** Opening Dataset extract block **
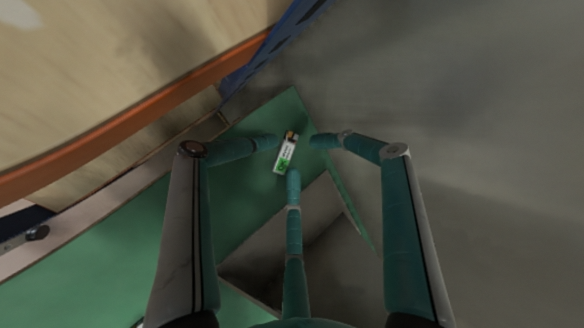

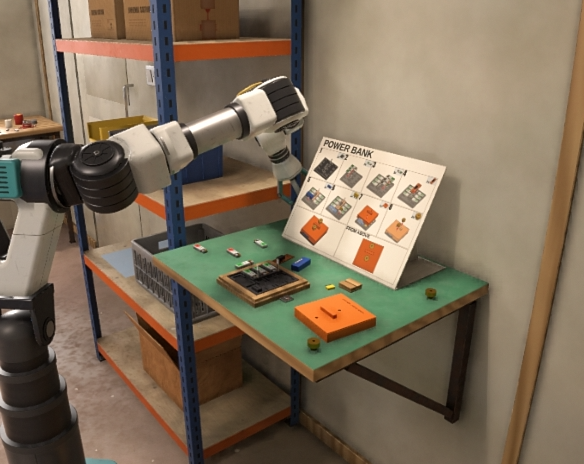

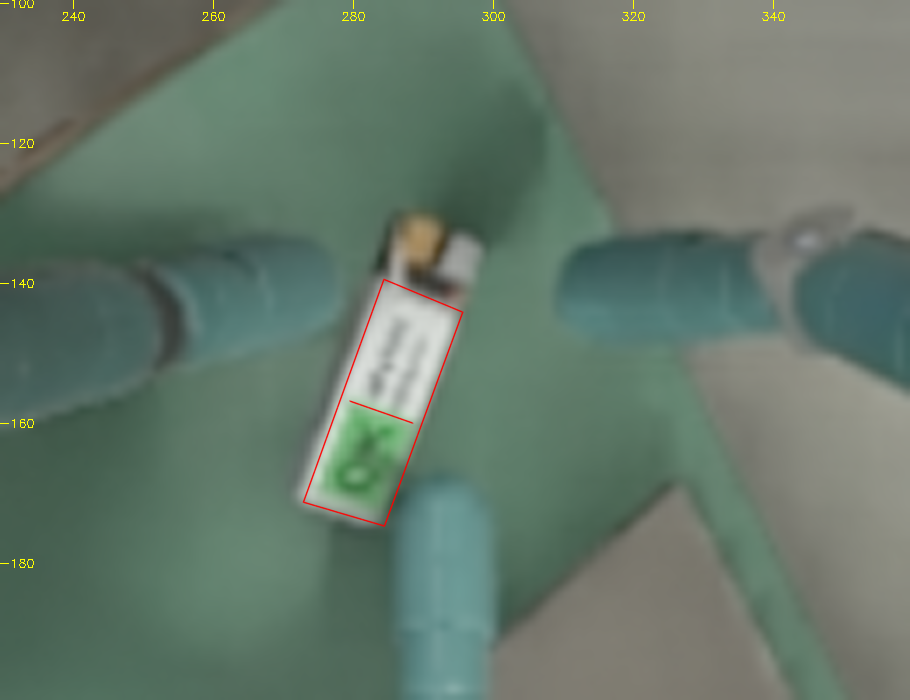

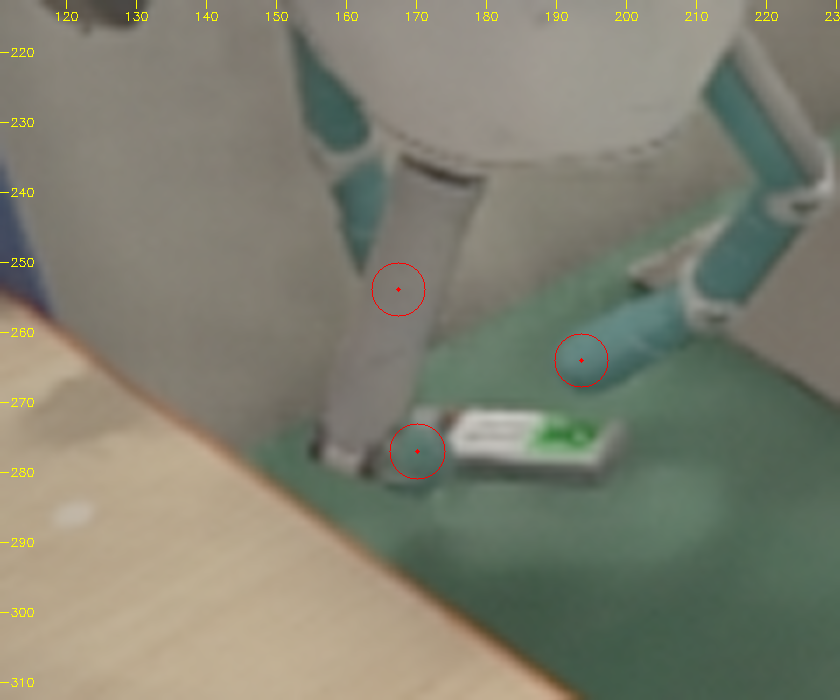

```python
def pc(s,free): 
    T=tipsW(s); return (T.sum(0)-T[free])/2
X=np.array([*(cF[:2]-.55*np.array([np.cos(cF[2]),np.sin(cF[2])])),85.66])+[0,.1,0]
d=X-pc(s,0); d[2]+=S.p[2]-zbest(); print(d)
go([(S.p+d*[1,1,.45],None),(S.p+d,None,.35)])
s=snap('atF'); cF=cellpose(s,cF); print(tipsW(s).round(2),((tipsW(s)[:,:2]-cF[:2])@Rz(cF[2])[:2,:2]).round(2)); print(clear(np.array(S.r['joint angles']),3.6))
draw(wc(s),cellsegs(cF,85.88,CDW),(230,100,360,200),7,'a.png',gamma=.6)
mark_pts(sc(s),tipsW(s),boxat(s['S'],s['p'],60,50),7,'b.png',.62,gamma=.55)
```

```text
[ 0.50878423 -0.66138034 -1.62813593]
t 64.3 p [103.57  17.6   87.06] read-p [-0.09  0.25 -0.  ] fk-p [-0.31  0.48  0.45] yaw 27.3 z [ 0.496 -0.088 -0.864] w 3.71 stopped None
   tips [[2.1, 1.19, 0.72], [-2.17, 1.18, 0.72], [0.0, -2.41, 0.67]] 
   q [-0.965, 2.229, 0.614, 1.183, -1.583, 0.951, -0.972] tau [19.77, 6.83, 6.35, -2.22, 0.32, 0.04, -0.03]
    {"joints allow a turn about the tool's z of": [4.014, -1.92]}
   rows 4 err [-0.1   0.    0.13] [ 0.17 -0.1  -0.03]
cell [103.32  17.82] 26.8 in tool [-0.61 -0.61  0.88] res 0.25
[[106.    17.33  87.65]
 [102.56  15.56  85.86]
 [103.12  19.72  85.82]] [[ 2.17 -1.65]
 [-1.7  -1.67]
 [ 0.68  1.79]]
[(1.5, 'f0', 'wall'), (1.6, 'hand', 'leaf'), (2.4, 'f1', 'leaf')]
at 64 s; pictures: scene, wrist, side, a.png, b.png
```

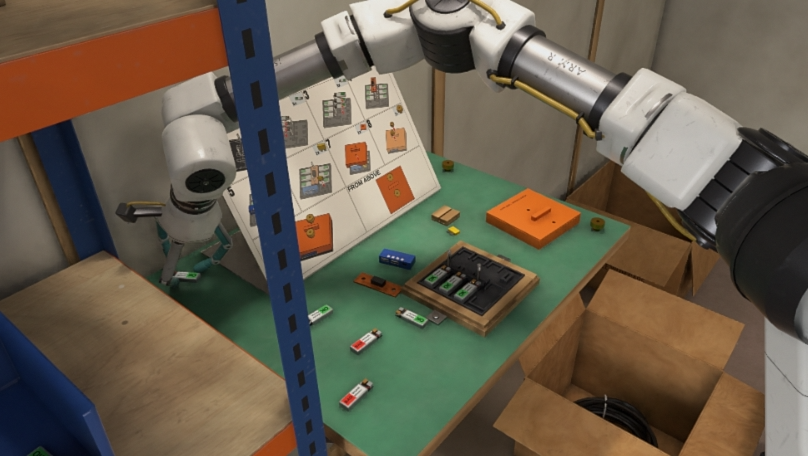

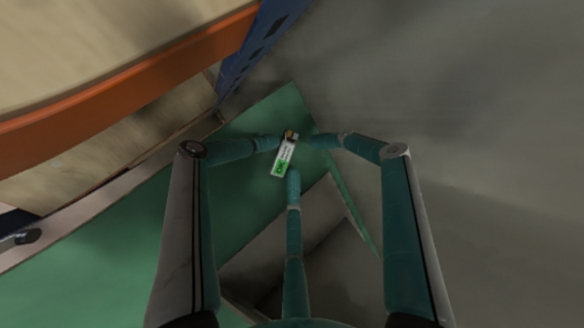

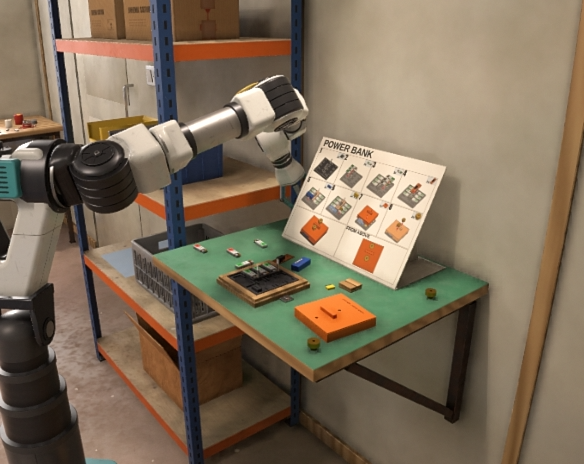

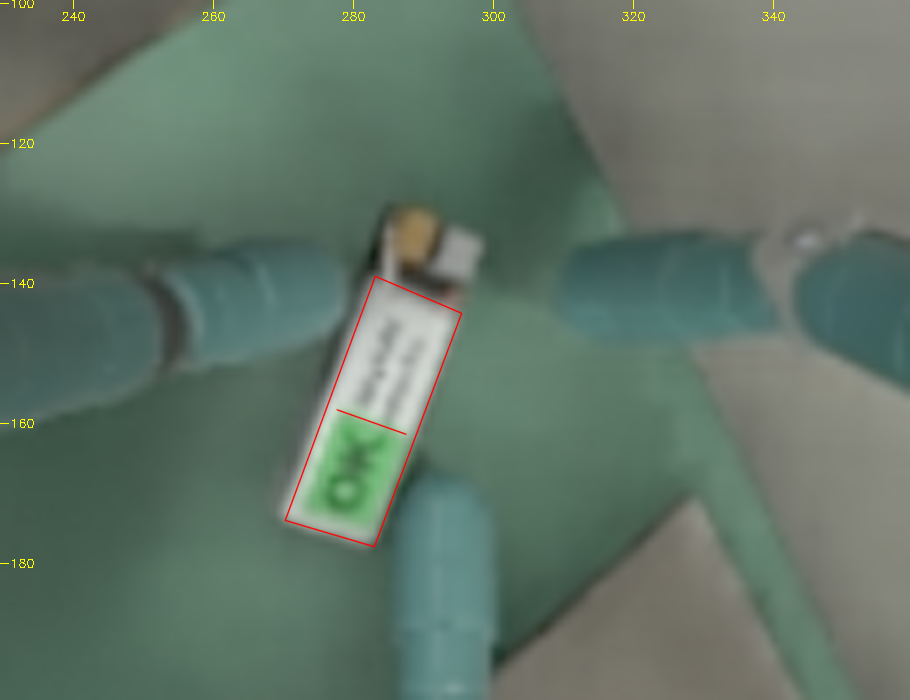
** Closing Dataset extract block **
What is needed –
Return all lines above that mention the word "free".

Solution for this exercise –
def pc(s,free): 
    T=tipsW(s); return (T.sum(0)-T[free])/2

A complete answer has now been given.